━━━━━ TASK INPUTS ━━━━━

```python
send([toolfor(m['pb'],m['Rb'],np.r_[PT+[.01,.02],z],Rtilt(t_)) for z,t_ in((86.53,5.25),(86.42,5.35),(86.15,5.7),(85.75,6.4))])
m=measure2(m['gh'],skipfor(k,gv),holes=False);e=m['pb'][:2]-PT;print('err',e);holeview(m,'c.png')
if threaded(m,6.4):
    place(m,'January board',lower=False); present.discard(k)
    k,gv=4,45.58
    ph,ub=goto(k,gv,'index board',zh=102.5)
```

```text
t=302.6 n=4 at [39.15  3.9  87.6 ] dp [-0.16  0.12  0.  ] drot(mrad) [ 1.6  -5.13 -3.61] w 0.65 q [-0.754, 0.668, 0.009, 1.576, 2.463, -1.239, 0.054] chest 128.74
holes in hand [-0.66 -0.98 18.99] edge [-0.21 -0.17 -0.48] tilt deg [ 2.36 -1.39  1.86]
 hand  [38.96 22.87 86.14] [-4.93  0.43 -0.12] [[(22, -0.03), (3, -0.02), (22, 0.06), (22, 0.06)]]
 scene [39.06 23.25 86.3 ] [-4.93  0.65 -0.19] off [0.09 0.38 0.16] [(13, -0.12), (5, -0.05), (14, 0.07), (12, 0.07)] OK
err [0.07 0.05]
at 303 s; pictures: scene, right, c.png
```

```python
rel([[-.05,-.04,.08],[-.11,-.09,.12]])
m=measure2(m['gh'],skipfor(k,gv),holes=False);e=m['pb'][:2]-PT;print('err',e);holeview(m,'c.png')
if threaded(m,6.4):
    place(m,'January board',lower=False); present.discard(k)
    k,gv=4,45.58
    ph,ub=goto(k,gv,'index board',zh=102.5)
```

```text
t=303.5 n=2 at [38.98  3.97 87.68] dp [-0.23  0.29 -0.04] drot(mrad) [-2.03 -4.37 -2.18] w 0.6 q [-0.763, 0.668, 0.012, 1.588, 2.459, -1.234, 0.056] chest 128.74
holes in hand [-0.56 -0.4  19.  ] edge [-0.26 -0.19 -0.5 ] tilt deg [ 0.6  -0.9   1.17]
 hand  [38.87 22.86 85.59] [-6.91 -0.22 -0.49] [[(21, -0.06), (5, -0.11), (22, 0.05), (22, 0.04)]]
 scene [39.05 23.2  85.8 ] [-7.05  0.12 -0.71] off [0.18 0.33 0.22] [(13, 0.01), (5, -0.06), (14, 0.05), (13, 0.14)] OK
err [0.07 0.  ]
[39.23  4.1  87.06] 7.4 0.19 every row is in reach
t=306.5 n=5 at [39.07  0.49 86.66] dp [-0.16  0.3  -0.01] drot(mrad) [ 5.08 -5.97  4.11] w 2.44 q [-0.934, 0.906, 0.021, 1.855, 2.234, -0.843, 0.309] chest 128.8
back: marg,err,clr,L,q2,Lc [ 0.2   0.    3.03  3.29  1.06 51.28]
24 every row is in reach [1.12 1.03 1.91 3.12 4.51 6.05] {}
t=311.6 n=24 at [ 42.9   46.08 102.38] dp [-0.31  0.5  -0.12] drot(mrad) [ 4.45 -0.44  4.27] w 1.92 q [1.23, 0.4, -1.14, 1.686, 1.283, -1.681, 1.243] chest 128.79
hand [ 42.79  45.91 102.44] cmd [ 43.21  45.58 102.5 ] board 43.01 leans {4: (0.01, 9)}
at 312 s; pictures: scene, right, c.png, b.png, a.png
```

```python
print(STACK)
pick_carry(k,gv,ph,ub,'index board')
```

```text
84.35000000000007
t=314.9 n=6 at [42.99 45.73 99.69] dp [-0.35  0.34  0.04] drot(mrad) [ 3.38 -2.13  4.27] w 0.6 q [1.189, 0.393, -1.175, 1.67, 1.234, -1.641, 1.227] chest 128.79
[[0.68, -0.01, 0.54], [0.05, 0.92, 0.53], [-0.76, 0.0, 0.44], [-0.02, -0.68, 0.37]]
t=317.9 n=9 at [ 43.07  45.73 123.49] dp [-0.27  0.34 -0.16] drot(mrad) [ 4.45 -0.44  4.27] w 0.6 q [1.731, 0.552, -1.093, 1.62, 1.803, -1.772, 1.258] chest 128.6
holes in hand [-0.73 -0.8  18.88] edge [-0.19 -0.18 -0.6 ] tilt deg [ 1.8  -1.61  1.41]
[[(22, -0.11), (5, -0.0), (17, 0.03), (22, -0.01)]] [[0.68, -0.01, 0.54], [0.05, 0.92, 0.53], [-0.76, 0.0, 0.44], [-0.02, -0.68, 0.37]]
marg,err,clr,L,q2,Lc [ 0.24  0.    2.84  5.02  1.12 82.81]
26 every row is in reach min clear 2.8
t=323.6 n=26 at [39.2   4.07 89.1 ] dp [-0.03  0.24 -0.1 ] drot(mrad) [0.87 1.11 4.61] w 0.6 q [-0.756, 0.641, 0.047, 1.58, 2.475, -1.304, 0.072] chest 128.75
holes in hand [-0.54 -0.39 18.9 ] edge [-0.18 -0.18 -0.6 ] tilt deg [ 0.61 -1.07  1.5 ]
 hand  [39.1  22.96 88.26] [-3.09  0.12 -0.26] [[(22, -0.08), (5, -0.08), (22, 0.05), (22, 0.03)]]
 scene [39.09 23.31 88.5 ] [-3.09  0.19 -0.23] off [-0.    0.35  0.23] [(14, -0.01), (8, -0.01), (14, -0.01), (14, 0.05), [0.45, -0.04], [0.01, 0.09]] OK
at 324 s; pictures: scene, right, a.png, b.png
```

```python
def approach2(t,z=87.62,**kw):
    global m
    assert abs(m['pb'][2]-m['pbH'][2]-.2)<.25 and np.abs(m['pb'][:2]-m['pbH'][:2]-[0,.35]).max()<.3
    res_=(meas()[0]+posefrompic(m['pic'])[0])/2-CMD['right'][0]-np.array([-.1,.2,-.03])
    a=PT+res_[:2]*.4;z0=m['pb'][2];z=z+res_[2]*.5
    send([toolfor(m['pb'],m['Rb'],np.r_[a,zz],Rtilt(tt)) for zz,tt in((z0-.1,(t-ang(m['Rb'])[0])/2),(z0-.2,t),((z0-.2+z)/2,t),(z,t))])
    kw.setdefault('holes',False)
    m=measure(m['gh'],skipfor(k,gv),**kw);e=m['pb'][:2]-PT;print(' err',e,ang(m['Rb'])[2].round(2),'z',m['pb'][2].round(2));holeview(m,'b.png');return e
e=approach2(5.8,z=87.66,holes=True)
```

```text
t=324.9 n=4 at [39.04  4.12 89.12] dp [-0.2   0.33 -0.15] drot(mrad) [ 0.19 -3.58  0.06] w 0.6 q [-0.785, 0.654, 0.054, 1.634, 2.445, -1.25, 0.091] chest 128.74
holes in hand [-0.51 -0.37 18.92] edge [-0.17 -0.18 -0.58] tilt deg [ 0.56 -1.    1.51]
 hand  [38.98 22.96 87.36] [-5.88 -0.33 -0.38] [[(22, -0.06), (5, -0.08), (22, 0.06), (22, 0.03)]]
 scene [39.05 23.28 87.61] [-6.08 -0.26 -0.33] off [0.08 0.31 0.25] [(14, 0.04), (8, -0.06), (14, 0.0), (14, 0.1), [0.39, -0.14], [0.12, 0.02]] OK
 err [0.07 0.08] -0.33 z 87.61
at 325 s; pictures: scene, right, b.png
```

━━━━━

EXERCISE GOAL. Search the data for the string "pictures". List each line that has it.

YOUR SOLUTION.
at 303 s; pictures: scene, right, c.png
at 312 s; pictures: scene, right, c.png, b.png, a.png
at 324 s; pictures: scene, right, a.png, b.png
at 325 s; pictures: scene, right, b.png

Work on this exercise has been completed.